Żadne zaproszenie na Top Trendy nie dotarło - mówi tygodnikowi Życie na gorąco zdziwiona przyrodnia siostra Edyty. Tylko w dniu koncertu ktoś z Polsatu zadzwonił do mamy i zapytał, czy przyjedzie. Gdyby Edycie naprawdę zależało na dobrych relacjach z mamą, już dawno by tu przyjechała albo zadzwoniła. Numer od lat jest taki sam, a mama nadal czeka.
Ostatni raz Górniak rozmawiała z matką 5 lat temu. Tematem ich rozmowy był Marek K. szantażujący ją filmem nagranym w czasie gdy 15-letnia Górniak za zgodą matki pracowała w agencji modelek.
Od tamtej pory Edyta wypowiada się o matce prawie wyłącznie źle. Rodzina ukrywa przed nią gazety w wywiadami Edyty, w których można przeczytać zdania w rodzaju: "zawiodły mnie tak bliskie osoby jak ta, która mi dała życie" lub "tak bardzo chciałam uciec od traumy dzieciństwa, że pędziłam przez życie wcale się nim nie ciesząc". Dla schorowanej matki gwiazdy mogłoby to byż zbyt trudne.

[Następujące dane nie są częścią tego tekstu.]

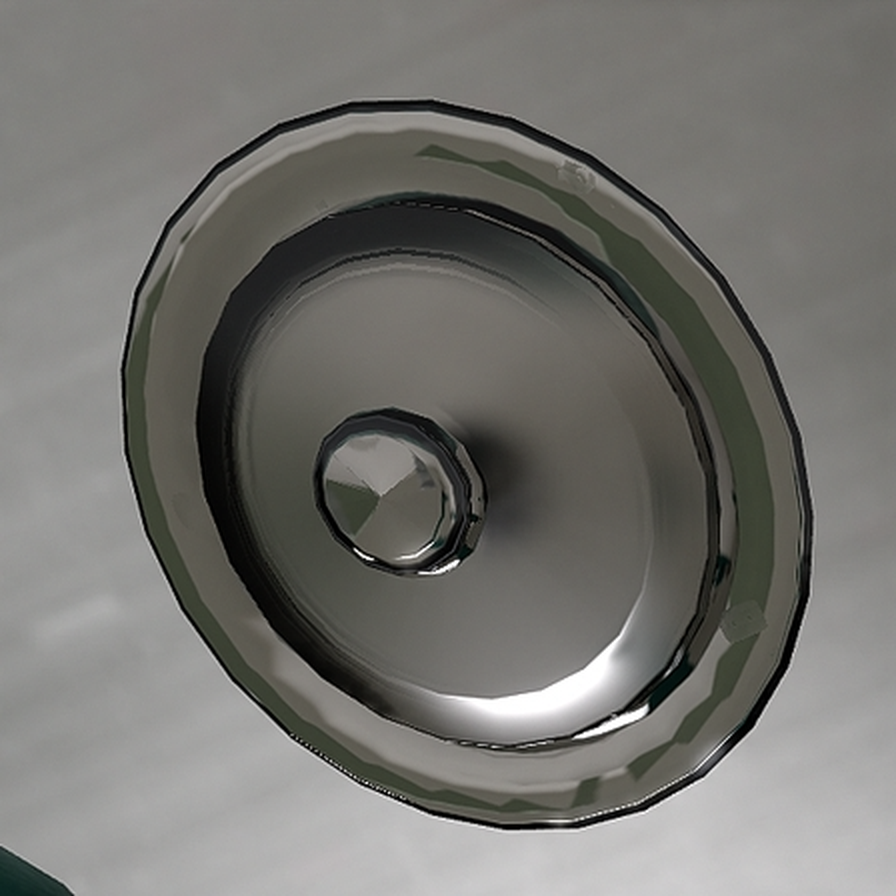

Jak donosi tabloid o relacje z matka Edyty dba... jej były mąż, Dariusz Krupa. To on pilnuje by synek Allan miał kontakt z babcią.
Mój syn ma dwie wspaniałe babcie, dlaczego miałbym ograniczać mu kontakty z rodziną? - dziwi się Krupa. Rodzina to kapitał na przyszłość.
W takim razie Edyta woli chyba inwestować w samą siebie.